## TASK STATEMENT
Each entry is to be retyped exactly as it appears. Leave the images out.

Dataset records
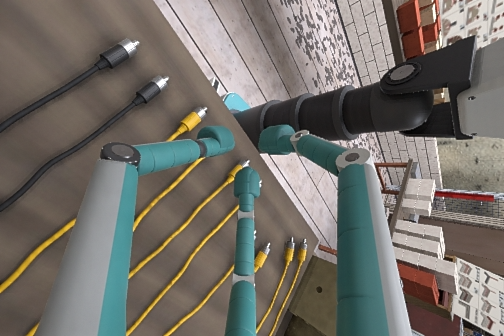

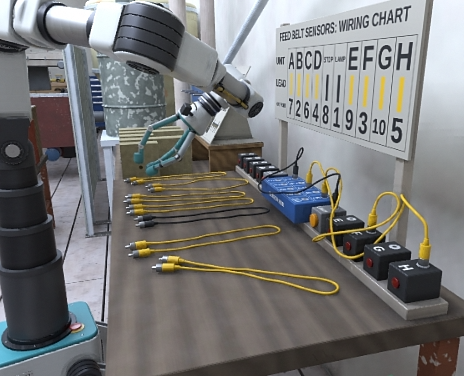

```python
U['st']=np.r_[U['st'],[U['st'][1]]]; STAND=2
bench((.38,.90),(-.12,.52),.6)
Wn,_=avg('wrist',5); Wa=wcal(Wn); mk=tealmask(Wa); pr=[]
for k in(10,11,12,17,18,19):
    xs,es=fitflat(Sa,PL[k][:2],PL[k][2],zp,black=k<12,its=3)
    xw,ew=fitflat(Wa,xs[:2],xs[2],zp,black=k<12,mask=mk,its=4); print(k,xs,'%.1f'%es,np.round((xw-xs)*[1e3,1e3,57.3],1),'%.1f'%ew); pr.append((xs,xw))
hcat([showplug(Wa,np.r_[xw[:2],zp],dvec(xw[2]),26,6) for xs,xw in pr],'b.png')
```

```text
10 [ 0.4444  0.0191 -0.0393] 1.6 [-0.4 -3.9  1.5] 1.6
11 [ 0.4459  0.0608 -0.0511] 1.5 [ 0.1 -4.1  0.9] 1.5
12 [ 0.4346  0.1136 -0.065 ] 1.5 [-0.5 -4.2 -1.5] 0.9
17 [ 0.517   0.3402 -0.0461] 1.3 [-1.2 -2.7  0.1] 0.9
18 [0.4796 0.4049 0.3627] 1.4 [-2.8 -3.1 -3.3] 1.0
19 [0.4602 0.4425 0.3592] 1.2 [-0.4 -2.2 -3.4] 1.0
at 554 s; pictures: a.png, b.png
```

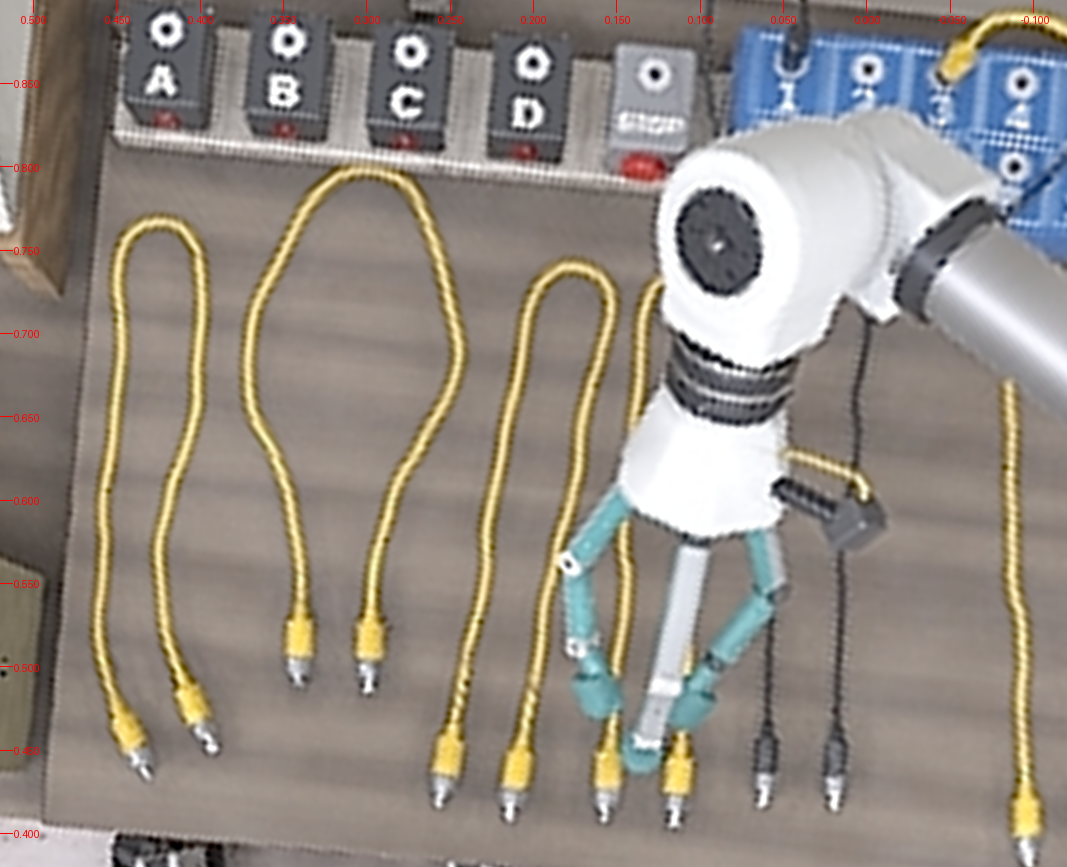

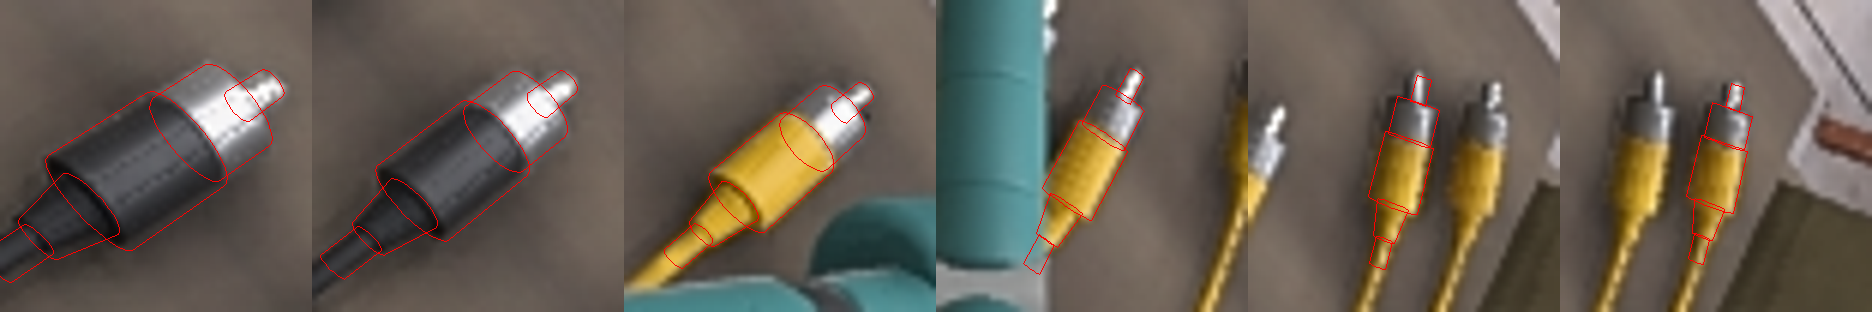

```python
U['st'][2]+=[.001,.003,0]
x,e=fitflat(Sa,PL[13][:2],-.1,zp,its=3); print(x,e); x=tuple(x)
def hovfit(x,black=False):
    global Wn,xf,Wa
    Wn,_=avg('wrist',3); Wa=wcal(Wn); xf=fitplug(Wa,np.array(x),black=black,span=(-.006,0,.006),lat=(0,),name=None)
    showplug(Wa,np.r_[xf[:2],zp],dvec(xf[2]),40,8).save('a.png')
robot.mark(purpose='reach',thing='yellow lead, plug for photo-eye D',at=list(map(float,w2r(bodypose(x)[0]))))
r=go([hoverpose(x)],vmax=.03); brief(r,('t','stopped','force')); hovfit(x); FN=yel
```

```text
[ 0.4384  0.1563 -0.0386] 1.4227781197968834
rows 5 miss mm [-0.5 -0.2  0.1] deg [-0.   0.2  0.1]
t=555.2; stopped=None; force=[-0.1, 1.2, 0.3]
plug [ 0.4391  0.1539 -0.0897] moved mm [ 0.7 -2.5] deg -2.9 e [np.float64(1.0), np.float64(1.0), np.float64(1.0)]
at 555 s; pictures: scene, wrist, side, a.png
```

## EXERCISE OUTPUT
```python
U['st']=np.r_[U['st'],[U['st'][1]]]; STAND=2
bench((.38,.90),(-.12,.52),.6)
Wn,_=avg('wrist',5); Wa=wcal(Wn); mk=tealmask(Wa); pr=[]
for k in(10,11,12,17,18,19):
    xs,es=fitflat(Sa,PL[k][:2],PL[k][2],zp,black=k<12,its=3)
    xw,ew=fitflat(Wa,xs[:2],xs[2],zp,black=k<12,mask=mk,its=4); print(k,xs,'%.1f'%es,np.round((xw-xs)*[1e3,1e3,57.3],1),'%.1f'%ew); pr.append((xs,xw))
hcat([showplug(Wa,np.r_[xw[:2],zp],dvec(xw[2]),26,6) for xs,xw in pr],'b.png')
```

```text
10 [ 0.4444  0.0191 -0.0393] 1.6 [-0.4 -3.9  1.5] 1.6
11 [ 0.4459  0.0608 -0.0511] 1.5 [ 0.1 -4.1  0.9] 1.5
12 [ 0.4346  0.1136 -0.065 ] 1.5 [-0.5 -4.2 -1.5] 0.9
17 [ 0.517   0.3402 -0.0461] 1.3 [-1.2 -2.7  0.1] 0.9
18 [0.4796 0.4049 0.3627] 1.4 [-2.8 -3.1 -3.3] 1.0
19 [0.4602 0.4425 0.3592] 1.2 [-0.4 -2.2 -3.4] 1.0
at 554 s; pictures: a.png, b.png
```



```python
U['st'][2]+=[.001,.003,0]
x,e=fitflat(Sa,PL[13][:2],-.1,zp,its=3); print(x,e); x=tuple(x)
def hovfit(x,black=False):
    global Wn,xf,Wa
    Wn,_=avg('wrist',3); Wa=wcal(Wn); xf=fitplug(Wa,np.array(x),black=black,span=(-.006,0,.006),lat=(0,),name=None)
    showplug(Wa,np.r_[xf[:2],zp],dvec(xf[2]),40,8).save('a.png')
robot.mark(purpose='reach',thing='yellow lead, plug for photo-eye D',at=list(map(float,w2r(bodypose(x)[0]))))
r=go([hoverpose(x)],vmax=.03); brief(r,('t','stopped','force')); hovfit(x); FN=yel
```

```text
[ 0.4384  0.1563 -0.0386] 1.4227781197968834
rows 5 miss mm [-0.5 -0.2  0.1] deg [-0.   0.2  0.1]
t=555.2; stopped=None; force=[-0.1, 1.2, 0.3]
plug [ 0.4391  0.1539 -0.0897] moved mm [ 0.7 -2.5] deg -2.9 e [np.float64(1.0), np.float64(1.0), np.float64(1.0)]
at 555 s; pictures: scene, wrist, side, a.png
```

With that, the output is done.